La noruega Mette-Marit aparece por primera vez con asistencia de oxígeno: una imagen que reaviva la preocupación.
La noruega Mette-Marit aparece por primera vez con asistencia de oxígeno: una imagen que reaviva la preocupación.

La princesa Mette-Marit de Noruega apareció el viernes en una recepción oficial con un dispositivo de asistencia de oxígeno, una imagen sin precedentes que generó de inmediato preocupación en el país. La esposa del príncipe heredero Haakon asistía a un evento en honor a los atletas noruegos, en medio de la creciente inquietud por su salud.

Esta aparición se produce tras el anuncio de un notable deterioro en su estado de salud. Desde hace varios años, la princesa padece una enfermedad pulmonar crónica e incurable que afecta progresivamente su capacidad respiratoria y dificulta el desempeño de sus funciones oficiales.

Salud debilitada por una enfermedad crónica

Mette-Marit, de 52 años, padece fibrosis pulmonar, una enfermedad grave que provoca el engrosamiento y la rigidez del tejido pulmonar. Esta enfermedad conlleva una dificultad respiratoria cada vez mayor, fatiga significativa y, en última instancia, limitaciones importantes en la vida diaria.

Hasta ahora, la princesa había seguido apareciendo en público a pesar de sus dificultades, a veces ajustando su agenda y reduciendo ciertos viajes. Pero esta nueva imagen, con asistencia respiratoria visible, da una dimensión aún más concreta a la gravedad de su estado.

La necesidad de oxígeno no deja lugar a dudas: la enfermedad ha alcanzado una nueva fase. Para muchos observadores, este momento marca un punto de inflexión en la forma en que la familia real noruega presenta la realidad de la lucha de la princesa.
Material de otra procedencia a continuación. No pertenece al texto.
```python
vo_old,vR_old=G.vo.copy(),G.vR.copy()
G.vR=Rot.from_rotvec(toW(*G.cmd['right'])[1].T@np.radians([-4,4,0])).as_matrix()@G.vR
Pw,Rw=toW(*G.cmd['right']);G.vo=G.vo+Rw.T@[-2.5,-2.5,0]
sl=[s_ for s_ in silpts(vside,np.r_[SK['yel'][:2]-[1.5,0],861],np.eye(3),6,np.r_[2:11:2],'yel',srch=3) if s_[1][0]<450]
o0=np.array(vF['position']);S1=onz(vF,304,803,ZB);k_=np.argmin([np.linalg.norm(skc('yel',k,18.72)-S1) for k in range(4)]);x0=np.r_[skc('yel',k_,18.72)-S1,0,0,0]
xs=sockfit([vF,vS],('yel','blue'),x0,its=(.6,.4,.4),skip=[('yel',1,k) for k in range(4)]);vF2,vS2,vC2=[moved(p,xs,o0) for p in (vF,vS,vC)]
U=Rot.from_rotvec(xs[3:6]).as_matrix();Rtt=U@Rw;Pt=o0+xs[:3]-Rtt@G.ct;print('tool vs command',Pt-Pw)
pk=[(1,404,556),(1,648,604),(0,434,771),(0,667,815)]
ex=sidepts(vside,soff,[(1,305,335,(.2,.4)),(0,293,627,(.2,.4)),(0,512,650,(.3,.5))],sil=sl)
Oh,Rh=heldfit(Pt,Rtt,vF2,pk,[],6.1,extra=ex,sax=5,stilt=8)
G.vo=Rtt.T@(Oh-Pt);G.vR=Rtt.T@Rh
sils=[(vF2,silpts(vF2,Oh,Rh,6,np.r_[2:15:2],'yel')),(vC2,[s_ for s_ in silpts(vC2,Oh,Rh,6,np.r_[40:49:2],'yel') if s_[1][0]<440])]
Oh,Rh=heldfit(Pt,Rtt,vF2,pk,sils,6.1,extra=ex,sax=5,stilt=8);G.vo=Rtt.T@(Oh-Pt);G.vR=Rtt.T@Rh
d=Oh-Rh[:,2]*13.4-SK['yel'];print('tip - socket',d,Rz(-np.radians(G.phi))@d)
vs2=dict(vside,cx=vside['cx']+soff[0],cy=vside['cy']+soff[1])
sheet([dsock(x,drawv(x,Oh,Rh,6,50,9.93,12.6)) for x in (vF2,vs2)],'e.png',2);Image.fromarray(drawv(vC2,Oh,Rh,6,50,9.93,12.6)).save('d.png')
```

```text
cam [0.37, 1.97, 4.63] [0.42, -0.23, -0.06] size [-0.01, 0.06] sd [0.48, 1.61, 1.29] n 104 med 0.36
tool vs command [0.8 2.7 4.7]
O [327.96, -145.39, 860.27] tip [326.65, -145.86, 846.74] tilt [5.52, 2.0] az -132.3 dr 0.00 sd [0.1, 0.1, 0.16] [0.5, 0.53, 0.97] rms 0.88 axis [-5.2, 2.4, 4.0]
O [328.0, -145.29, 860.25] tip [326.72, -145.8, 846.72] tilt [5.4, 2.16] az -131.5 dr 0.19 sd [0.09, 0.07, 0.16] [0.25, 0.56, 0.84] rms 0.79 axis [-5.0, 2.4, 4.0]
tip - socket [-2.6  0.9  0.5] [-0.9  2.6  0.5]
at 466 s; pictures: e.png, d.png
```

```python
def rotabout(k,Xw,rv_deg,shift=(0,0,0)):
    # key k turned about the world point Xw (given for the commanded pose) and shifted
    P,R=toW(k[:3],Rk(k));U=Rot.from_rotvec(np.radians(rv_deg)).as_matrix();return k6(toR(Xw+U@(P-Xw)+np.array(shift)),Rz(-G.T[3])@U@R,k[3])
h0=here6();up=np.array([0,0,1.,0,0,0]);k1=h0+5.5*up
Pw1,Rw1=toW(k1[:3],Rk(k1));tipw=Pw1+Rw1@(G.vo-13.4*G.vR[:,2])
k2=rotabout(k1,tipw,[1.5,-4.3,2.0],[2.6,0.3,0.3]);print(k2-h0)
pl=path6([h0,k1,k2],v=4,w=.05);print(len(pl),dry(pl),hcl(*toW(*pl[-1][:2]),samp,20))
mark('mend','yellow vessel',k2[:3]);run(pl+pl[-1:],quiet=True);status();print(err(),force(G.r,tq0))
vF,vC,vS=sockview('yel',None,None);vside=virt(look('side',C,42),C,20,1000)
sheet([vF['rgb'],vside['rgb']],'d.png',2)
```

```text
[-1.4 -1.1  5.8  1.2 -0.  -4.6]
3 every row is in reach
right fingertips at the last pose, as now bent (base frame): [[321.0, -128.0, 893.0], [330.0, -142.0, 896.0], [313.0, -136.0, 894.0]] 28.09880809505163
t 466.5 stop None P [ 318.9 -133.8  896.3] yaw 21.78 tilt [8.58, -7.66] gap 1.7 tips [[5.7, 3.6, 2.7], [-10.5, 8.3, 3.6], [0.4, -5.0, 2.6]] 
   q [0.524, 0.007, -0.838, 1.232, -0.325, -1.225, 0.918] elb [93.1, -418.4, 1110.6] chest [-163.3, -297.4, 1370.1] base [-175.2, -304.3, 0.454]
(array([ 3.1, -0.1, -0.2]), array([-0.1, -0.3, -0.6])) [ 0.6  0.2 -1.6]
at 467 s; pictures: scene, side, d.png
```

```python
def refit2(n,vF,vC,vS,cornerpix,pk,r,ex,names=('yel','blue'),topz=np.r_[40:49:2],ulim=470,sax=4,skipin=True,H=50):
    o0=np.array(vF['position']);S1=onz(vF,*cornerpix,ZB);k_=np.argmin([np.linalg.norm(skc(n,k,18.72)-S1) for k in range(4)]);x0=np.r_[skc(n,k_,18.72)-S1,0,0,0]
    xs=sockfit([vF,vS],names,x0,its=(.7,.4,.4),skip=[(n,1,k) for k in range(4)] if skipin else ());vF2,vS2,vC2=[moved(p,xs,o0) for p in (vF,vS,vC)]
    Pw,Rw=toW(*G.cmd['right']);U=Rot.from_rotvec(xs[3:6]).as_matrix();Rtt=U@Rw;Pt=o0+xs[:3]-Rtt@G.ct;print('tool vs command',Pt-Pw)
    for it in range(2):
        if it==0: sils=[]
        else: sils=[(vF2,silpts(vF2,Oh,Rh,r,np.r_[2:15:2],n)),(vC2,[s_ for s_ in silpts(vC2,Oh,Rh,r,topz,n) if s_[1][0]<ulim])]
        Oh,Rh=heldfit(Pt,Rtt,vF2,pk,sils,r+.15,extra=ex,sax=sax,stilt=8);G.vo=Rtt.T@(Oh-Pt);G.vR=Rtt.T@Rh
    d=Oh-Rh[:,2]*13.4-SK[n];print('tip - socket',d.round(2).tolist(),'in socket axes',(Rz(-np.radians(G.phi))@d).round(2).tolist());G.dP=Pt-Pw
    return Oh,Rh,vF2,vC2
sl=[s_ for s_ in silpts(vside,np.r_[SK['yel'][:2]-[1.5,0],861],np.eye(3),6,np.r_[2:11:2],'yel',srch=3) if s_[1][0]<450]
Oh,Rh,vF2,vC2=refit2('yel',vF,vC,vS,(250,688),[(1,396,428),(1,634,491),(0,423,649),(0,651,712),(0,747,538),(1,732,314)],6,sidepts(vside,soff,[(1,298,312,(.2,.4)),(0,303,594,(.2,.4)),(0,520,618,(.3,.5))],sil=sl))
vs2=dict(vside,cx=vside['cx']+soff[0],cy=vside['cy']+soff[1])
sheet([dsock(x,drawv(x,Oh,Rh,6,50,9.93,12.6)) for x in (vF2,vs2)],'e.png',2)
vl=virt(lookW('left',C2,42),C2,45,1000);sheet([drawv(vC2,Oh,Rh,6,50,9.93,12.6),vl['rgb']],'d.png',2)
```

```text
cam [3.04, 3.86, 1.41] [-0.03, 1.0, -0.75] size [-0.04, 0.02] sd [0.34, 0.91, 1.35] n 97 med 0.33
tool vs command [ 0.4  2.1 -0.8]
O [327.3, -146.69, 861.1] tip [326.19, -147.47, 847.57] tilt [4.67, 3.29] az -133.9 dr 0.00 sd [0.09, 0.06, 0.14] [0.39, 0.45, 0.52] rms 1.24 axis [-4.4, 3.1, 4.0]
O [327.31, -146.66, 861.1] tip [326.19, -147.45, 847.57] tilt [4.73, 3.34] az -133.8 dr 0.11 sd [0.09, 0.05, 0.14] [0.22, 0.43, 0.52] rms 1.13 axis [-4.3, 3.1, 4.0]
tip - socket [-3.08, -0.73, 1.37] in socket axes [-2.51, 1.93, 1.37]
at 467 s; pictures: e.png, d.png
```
Una presencia valiente a pesar de la dura prueba.

Lejos de retirarse por completo de la vida pública, Mette-Marit optó por cumplir con este compromiso oficial, a pesar de su delicada salud. Esta decisión fue aclamada como un gesto de valentía y lealtad a su papel. Su presencia, aunque breve, transmitió un poderoso mensaje: el de una mujer decidida a mantenerse activa el mayor tiempo posible, a pesar de su enfermedad.

Desde que se unió a la familia real, Mette-Marit se ha consolidado como una figura respetada y popular, apreciada por su cercanía, sencillez y compromiso con causas sociales, culturales y humanitarias. Esta reciente aparición refuerza aún más el cariño que un sector del público le profesa.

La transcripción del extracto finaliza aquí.